= Charles-François Fontannes =

French paleontologist and stratigrapher

Charles-François Fontannes, name sometimes given as Francisque Fontannes (1839, Lyon – December 1886) was a French paleontologist and stratigrapher.

He was initially a student of commerce, taking business classes in Germany and England. After accompanying Louis Lortet on a scientific excursion to Greece, he took courses in geology at the University of Lyon and became associated with the natural history museum of Lyon. Since 1888 the "Prix Fontannes" is awarded periodically by the Société géologique de France for the best French work in the field of stratigraphy.

== Published works ==
From 1875 to 1885, in eight installments, he published Études stratigraphiques et paléontologiques pour servir à l'histoire de la période tertiaire dans le bassin du Rhône ("Stratigraphic and paleontological studies associated with the history of the Tertiary era of the Rhône basin").
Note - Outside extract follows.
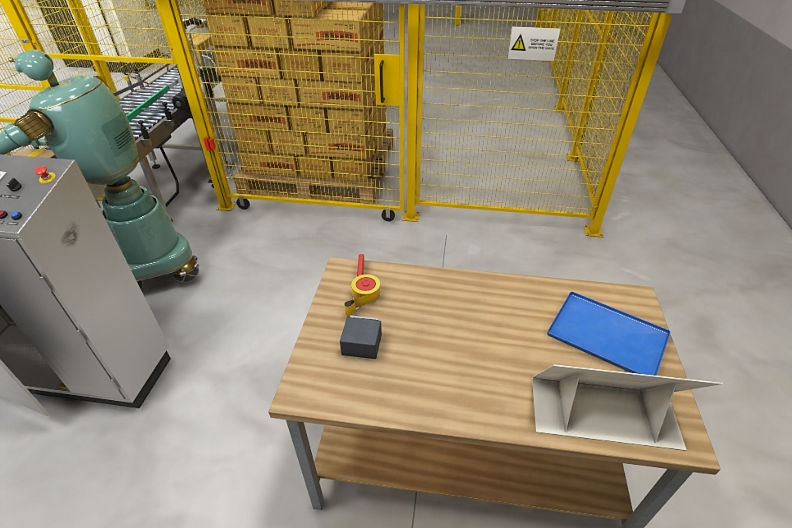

Other significant works by Fontannes are:
- Déscription des ammonites de la zone à Ammonites tenuilobatus de Crussol (Ardèche), 1876 (with Eugène Dumortier).
- Les mollusques pliocènes de la vallée du Rhône et du Roussillon (2 volumes; 1879, 1883) - Pliocene molluscs from the Rhône Valley and Roussillon.
- Description des ammonites des calcaires du château de Crussol (Ardèche), 1879.
- Note sur les alluvions anciennes des environs de Lyon, 1884 - On ancient alluvium in the environs of Lyon.
- Contribution a la faune malacologique des terrains néogènes de la roumanie, 1886 - Contribution involving malacological fauna from the Neogene strata in Romania.